An irresponsible science?
The third danger to which the title of the book refers attracts particular attention in the comments to which the work gives rise in the media and echoes certain recurring trials to which sociology is the object. The latter would in substance be the bearer of deterministic narratives, the dissemination of which would produce deleterious effects on behavior, by devitalizing “the notions of merit, responsibility or morality” (p. 211). We think here of the “destructive teachings” of this “stammering science” and “without clearly defined utility” that Georges Pompidou mentioned about the student leaders of May 68 …
G. Bronner and É. Géhin are particularly interested in the academic failure of students from modest backgrounds, particularly children of immigrant origin, which would be partly attributable, according to them, to the dissemination of a sociological vulgate inciting the most deprived to a form of self-complacency functioning as a self-fulfilling prophecy: exposed to deterministic accounts of the social causes of academic failure, the most deprived students would come to adhere to them and would give up making the necessary efforts to overcome the obstacles that stand in their way. The hypothesis is not necessarily uninteresting. It would nevertheless be worth testing rigorously, which the authors do not do.
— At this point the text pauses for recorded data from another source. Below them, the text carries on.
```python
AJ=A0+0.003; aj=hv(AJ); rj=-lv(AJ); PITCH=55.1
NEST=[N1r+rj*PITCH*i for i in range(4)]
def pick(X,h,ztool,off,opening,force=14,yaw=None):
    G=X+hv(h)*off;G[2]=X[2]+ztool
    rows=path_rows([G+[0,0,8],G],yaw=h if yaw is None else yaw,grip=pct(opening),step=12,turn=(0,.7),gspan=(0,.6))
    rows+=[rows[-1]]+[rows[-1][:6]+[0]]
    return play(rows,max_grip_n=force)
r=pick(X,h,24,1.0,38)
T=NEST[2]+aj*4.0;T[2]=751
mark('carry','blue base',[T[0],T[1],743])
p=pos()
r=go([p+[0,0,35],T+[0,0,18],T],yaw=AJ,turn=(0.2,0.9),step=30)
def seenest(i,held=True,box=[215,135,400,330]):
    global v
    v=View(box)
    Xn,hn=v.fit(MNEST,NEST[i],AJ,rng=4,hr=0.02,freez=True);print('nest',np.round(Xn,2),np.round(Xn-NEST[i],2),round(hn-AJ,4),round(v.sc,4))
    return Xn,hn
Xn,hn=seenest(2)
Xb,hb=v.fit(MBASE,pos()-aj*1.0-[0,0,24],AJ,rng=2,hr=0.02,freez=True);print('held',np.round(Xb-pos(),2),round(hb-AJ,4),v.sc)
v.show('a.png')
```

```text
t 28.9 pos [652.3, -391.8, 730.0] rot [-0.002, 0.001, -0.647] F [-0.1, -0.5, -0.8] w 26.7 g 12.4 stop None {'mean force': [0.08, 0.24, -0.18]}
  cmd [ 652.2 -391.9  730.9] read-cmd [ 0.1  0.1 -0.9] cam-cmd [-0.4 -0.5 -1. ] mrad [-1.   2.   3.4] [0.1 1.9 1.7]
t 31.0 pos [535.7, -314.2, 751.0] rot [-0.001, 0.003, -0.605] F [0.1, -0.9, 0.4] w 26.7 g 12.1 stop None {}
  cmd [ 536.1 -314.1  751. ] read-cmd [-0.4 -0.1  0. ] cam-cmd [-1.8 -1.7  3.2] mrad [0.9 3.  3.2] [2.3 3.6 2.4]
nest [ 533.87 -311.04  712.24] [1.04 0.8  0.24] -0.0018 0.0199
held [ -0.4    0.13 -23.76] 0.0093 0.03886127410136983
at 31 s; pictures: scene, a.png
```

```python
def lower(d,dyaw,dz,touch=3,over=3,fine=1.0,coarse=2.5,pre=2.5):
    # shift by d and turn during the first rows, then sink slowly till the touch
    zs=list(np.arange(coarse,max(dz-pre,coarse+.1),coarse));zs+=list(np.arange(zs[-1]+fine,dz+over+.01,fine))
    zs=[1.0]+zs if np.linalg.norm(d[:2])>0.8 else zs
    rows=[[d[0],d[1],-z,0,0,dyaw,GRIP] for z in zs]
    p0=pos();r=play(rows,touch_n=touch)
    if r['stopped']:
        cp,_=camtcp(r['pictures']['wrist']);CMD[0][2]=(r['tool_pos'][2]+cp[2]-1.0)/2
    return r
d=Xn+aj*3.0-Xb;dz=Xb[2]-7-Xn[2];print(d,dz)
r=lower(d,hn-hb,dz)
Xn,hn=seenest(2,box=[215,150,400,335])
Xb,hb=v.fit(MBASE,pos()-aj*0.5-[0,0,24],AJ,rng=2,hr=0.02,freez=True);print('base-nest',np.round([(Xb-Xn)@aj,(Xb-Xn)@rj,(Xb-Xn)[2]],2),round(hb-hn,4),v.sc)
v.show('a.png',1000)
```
At the very least, it would be necessary to be able to measure somewhat the degree of exposure of children of about ten years old to this “irresponsible” sociological vulgate, in the absence of which we condemn ourselves to conjectures that are based only on vague impressions about the prevalence, in the mass media in particular, of discourses based on deterministic sociology, to which we could oppose equally vague impressions about the prevalence of opposing discourses. Presented as a result, the assertion of the deleterious effects of sociological discourse is thus not supported in the book by any empirical basis. The fact that exposure, in the family environment, to positive attitudes towards school and merit can promote academic success, as the authors point out, in no way proves, on the contrarythe harmful effects of the dissemination of sociological discourse. The fact that a parent does not show his children any particular adherence to the virtues of school meritocracy does not imply ipso facto let him fill them with deterministic stories inspired by Bourdieu and Passeron!
Here is a somewhat disconcerting book, which is much better than its title and some of the argumentative simplifications to which its authors sometimes indulge. One can thus fear that the interest of some of the theses put forward in the book, on the merits of the actionalist paradigm in the analysis of social processes as on the interest of the meeting of the social sciences and the cognitive sciences, in particular, is polluted by a polemical spirit which deviates quite widely from the canons of science to which its authors nevertheless claim to be very attached.